本日は、「ツボは押した方がいいのか」についてお答えします。
ツボは押さない方がいい
施術をしていると「そこは何のツボですか」と聞かれることがあります。例えば「眼精疲労のツボです。」と答えると「じゃあ目が疲れた時やかすむ時はここを押した方がいいですか」というようにツボ押しをした方がいいかどうか、という質問が出てくることが多いです。
結論からいえば押さない方がいいことが多いです。私たちの鍼灸の考え方には「加圧は瀉法につながる」という言葉があります。加圧というのは押す行為、瀉法とは抜くという意味ですから、押すことは抜くことにつながるということです。
(※何を抜くのかと言うと、体から気を抜くと言うことです。)
抜いてはいけない理由
東洋医学では症状が出るのは、多いか少ないか、つまり何かが過剰になったか、不足してしまったことが原因だと考えます。(何かとは・・・気・血・水のどれかです)
10がちょうどいいとすると、例えば眼精疲労は目を使いすぎて症状が出ているわけですから不足して8になっていることが原因だと考えます。8を10に持っていくためには当然2を足す、補わなければいけません。補うというのは元気にするという意味です。さっきほど説明したように、押すと抜いてしまいますから使いすぎて症状が出ている場合には基本的には逆効果です。

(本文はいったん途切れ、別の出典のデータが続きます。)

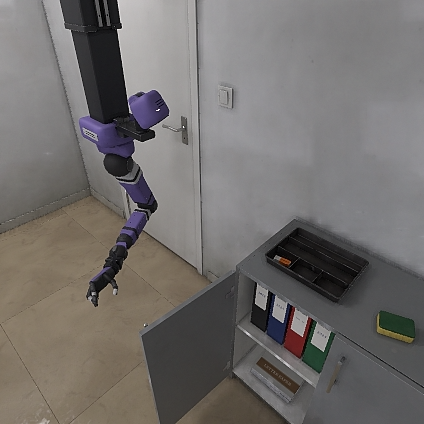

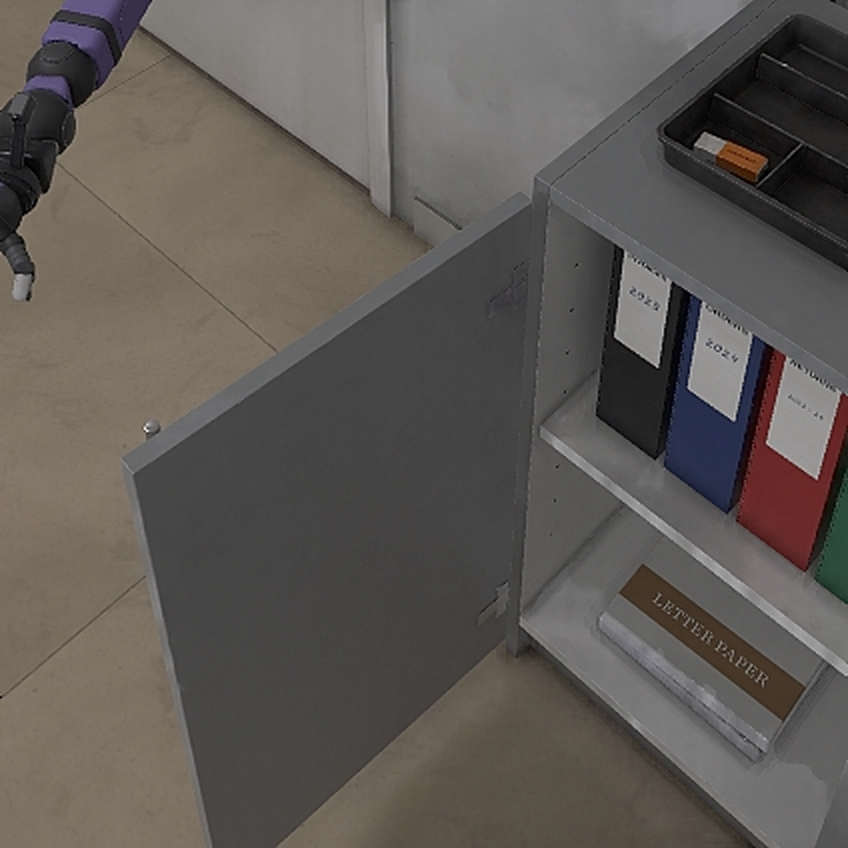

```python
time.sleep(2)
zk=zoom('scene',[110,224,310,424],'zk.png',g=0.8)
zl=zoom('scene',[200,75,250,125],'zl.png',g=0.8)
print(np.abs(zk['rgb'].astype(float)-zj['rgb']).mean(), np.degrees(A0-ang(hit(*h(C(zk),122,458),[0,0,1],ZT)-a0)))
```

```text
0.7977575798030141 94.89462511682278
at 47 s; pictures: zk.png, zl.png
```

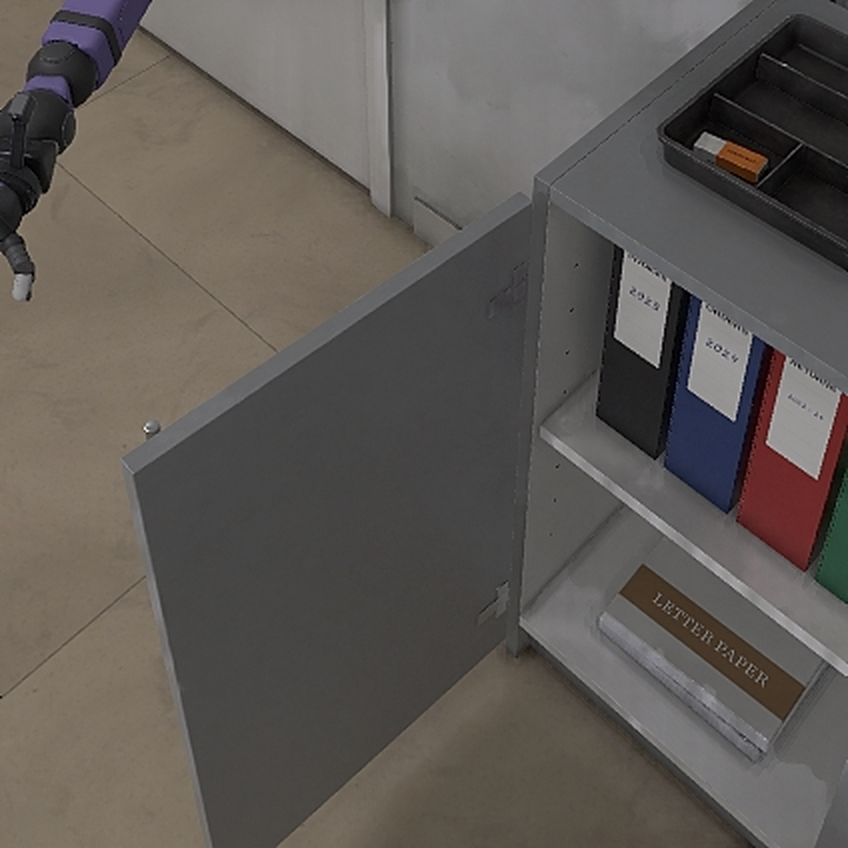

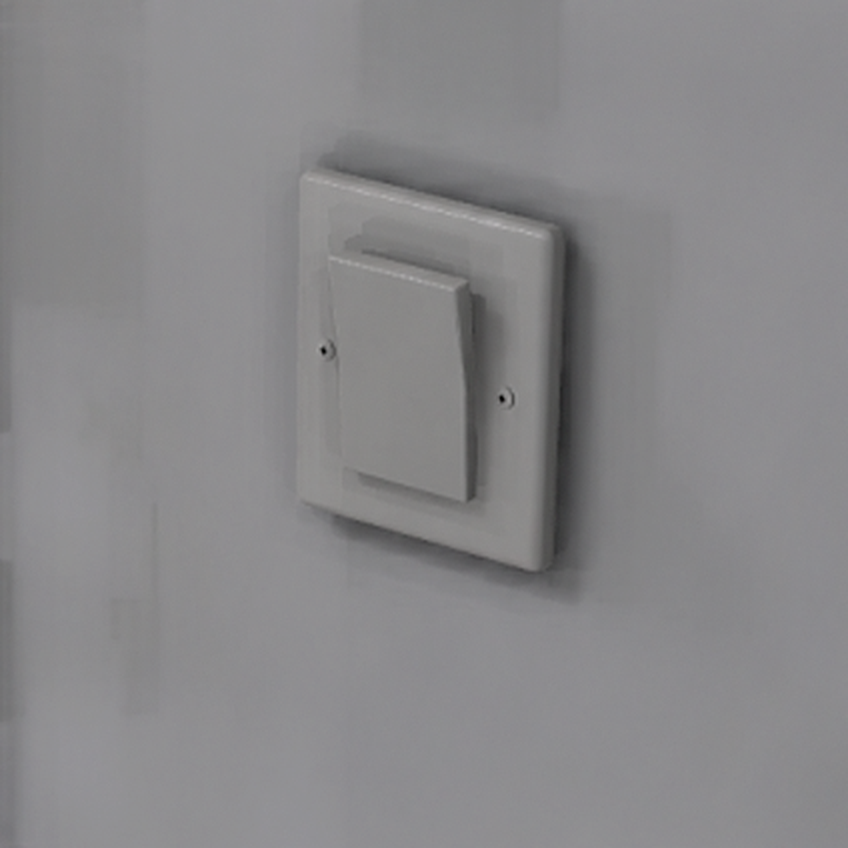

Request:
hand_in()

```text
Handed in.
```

足がひどくほてって仕方がない、足がとにかく熱くて眠れないというようにエネルギーが過剰になってしまって症状がでているときには押して抜くといいと思います。しかし、私が今まで見てきた患者さんたちは皆さん基本的に元気が足りなくて症状が出ていることが大多数ですから、ぐいぐい押すような行為はお勧めしません。
ツボを押さずにどうする?
まず1番のお勧めは『温める』ということでお灸です。最近ではドラッグストアでも自宅でできるお灸が売っていますので、それをツボに乗せて温めます。
お灸は火を使うので怖いという方には、玄米カイロや小豆のカイロをレンジで温めてツボにあてるのもいいと思います。他にもドライヤーで簡易的に温めるという方法もありまして、「風邪ひきそうだな・・・」と思ったときに首の後ろをババーっとドライヤーで温めて風邪を予防するという方法もあります。冬場に使うカイロは、熱すぎて当てている部分が汗ばんでしまうと冷えてしまうので、当てすぎなければいいと思います。
温める以外では、金属のスプーンを使って皮膚を撫でる方法があります。これは撫でる向きなどがありますので是非鍼灸師に相談していただいてから試していただきたいです。
おわりに
ご自身の症状が
- ツボを押していいものかどうか?
- 温めたほうがいいのかどうか?
という判断は、お近くの東洋医学専門の鍼灸院で聞かれるといいかと思います。